Sarampo em Centro de Detenção nos EUA Acende Alerta para as Américas
Autoridades do Serviço de Imigração e Alfândega (ICE) dos Estados Unidos confirmaram a quarentena de imigrantes detidos no maior centro de famílias do país, localizado em Dilley, Texas, após a detecção de dois casos de sarampo. A instalação, descrita como “superlotada”, tornou-se um ponto de atenção, especialmente considerando o aumento de notificações da doença nos EUA. Até o final de janeiro de 2026, os Centros de Controle e Prevenção de Doenças (CDC) registraram oito surtos e cerca de 171 casos este ano, um número que já supera os 2.242 casos de 2025.
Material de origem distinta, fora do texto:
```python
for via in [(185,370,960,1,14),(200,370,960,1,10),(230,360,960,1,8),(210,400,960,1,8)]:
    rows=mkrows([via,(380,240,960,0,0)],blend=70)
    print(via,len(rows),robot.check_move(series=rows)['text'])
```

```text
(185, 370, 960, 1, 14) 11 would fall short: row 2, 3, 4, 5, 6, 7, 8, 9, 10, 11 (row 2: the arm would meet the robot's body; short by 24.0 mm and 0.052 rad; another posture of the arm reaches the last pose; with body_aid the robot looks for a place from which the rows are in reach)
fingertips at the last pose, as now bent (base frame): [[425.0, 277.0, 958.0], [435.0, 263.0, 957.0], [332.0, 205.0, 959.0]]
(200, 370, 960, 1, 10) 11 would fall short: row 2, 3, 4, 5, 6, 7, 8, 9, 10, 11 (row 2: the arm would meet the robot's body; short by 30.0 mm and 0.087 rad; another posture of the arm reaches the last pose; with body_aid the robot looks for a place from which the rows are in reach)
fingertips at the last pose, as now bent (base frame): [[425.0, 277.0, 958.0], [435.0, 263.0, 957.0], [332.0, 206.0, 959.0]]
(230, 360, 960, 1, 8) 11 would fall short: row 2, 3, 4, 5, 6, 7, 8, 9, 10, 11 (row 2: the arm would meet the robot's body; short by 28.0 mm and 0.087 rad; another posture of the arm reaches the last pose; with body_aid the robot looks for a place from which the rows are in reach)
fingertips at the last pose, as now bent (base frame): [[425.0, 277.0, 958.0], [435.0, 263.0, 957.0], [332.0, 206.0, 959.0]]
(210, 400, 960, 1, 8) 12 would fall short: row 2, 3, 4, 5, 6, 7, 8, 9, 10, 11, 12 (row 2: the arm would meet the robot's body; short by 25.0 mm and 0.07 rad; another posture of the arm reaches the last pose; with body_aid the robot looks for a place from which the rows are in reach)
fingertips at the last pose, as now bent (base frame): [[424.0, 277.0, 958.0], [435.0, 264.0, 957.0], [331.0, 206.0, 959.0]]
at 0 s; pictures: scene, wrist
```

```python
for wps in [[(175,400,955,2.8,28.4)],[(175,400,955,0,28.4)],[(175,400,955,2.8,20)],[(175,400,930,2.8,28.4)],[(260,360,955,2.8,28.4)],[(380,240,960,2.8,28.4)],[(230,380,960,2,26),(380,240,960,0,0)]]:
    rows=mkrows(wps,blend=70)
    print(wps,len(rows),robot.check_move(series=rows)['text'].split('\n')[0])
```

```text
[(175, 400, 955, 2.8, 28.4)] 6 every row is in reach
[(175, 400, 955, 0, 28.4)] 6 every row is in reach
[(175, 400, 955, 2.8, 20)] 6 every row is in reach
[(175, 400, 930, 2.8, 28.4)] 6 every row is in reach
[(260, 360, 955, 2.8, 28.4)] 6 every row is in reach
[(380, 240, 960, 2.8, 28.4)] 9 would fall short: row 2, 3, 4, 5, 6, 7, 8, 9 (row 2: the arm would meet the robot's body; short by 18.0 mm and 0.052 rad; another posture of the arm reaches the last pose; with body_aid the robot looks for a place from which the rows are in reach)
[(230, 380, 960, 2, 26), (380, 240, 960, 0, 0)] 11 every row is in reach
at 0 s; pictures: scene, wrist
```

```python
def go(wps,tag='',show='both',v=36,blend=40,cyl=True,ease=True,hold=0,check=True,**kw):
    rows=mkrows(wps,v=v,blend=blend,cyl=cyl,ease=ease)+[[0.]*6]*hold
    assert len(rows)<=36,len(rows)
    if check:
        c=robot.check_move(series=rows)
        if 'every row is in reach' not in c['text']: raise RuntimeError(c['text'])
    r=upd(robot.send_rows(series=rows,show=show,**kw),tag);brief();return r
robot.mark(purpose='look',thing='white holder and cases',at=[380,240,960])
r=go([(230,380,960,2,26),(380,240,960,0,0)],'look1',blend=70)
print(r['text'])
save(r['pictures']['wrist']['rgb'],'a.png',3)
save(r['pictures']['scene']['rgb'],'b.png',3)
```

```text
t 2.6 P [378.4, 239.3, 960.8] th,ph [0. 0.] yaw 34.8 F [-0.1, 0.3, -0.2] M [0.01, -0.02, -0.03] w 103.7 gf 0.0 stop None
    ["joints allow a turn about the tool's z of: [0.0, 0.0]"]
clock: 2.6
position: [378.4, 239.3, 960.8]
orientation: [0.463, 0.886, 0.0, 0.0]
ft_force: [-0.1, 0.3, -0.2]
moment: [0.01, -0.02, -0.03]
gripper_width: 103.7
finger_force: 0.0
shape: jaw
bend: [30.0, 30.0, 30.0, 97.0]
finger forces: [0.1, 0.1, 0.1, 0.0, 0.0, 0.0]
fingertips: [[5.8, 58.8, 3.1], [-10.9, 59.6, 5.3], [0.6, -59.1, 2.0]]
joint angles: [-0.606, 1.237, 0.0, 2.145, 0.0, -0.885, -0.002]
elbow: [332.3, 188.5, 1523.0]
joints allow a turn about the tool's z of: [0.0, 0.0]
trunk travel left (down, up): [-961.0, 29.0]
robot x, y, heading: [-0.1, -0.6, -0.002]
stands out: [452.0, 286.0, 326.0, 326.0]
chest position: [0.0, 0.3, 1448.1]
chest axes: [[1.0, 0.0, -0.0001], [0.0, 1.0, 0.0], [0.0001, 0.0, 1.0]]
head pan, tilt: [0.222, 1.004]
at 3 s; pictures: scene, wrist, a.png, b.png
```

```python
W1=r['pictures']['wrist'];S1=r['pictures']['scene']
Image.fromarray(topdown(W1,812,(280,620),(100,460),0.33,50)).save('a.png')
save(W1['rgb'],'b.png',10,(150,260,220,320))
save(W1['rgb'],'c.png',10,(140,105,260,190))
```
OPAS Emite Alerta Global para o Crescimento Exponencial de Casos de Sarampo nas Américas
A Organização Pan-americana da Saúde (OPAS/OMS) emitiu um alerta para todo o continente americano devido a um aumento drástico nos casos de sarampo. Em 2025, foram confirmados 14.891 casos, um salto de 32 vezes em comparação com 2024. As primeiras semanas de 2026 já contabilizam 1.031 casos, 45 vezes mais que no mesmo período do ano anterior. O ano de 2025 registrou o maior número de casos desde 2019, sendo que 78% das infecções ocorreram em pessoas não vacinadas.
México e EUA Lideram Novos Casos; Brasil Mantém Vigilância Constante
Atualmente, sete países das Américas reportaram casos de sarampo em 2026, com destaque para México (740 casos) e Estados Unidos (171). O Brasil, embora considerado livre de sarampo desde 2022, não está imune a casos importados. Em 2025, foram registrados 38 casos trazidos do exterior. A preocupação é a reintrodução do vírus e sua disseminação em território nacional, o que reforça a necessidade de vigilância constante e alta cobertura vacinal. “O risco é constante. Com tantos casos de sarampo ao nosso redor, pessoas com sarampo, sem dúvidas, entrarão no nosso país semanalmente ou diariamente”, afirma Renato Kfouri, vice-presidente da Sociedade Brasileira de Imunizações (Sbim).
Cobertura Vacinal Insuficiente é Principal Vilã do Ressurgimento do Sarampo
A OPAS aponta a baixa adesão à vacinação como a principal causa do aumento de casos nas Américas, especialmente nos Estados Unidos, México e Canadá. O sarampo, por ser a infecção viral de mais fácil transmissão, é o primeiro a manifestar-se quando a cobertura vacinal cai. Apenas 33% dos países americanos atingiram a meta de 95% de cobertura com a primeira dose, e somente 20% alcançaram a meta para a segunda dose. No Brasil, a cobertura da tríplice viral em 2025 foi de 94,02% para a primeira dose, mas caiu para 78,99% na segunda. A OPAS recomenda que os países reforcem urgentemente a vigilância e a vacinação de rotina para conter a doença, que é extremamente contagiosa, podendo infectar até 90% das pessoas não imunes em contato próximo com um doente.
Como se Proteger e Orientações para Viajantes
O sarampo é transmitido pelo ar, através de gotículas expelidas ao tossir, espirrar, falar ou respirar. Adolescentes e jovens adultos têm concentrado a maior parte dos casos, mas bebês menores de um ano são os mais vulneráveis. No Brasil, a vacinação é gratuita pelo SUS e indicada para pessoas de 12 meses a 59 anos, com as vacinas tríplice viral e tetraviral. Para viajantes, a recomendação é vacinar-se pelo menos duas semanas antes da viagem a áreas de risco, estar atento aos sintomas e procurar atendimento médico imediato ao apresentar qualquer sinal da doença, além de evitar contato próximo com outras pessoas e usar máscara. Ao retornar, caso suspeite de infecção, é fundamental procurar um serviço de saúde e informar sobre a viagem.